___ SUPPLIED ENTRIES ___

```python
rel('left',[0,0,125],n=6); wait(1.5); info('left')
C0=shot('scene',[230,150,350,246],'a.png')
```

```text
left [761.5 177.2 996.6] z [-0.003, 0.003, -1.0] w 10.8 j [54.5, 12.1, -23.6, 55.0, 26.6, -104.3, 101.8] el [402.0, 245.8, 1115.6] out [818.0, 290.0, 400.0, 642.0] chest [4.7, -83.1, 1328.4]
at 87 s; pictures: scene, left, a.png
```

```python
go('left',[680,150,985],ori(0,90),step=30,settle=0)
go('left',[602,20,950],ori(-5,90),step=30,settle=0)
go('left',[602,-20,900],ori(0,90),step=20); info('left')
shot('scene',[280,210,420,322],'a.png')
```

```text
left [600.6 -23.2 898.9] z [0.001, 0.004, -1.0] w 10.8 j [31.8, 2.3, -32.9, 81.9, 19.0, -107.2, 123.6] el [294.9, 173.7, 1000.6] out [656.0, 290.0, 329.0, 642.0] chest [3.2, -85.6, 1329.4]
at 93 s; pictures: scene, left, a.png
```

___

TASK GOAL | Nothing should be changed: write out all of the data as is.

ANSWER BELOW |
```python
rel('left',[0,0,125],n=6); wait(1.5); info('left')
C0=shot('scene',[230,150,350,246],'a.png')
```

```text
left [761.5 177.2 996.6] z [-0.003, 0.003, -1.0] w 10.8 j [54.5, 12.1, -23.6, 55.0, 26.6, -104.3, 101.8] el [402.0, 245.8, 1115.6] out [818.0, 290.0, 400.0, 642.0] chest [4.7, -83.1, 1328.4]
at 87 s; pictures: scene, left, a.png
```

```python
go('left',[680,150,985],ori(0,90),step=30,settle=0)
go('left',[602,20,950],ori(-5,90),step=30,settle=0)
go('left',[602,-20,900],ori(0,90),step=20); info('left')
shot('scene',[280,210,420,322],'a.png')
```

```text
left [600.6 -23.2 898.9] z [0.001, 0.004, -1.0] w 10.8 j [31.8, 2.3, -32.9, 81.9, 19.0, -107.2, 123.6] el [294.9, 173.7, 1000.6] out [656.0, 290.0, 329.0, 642.0] chest [3.2, -85.6, 1329.4]
at 93 s; pictures: scene, left, a.png
```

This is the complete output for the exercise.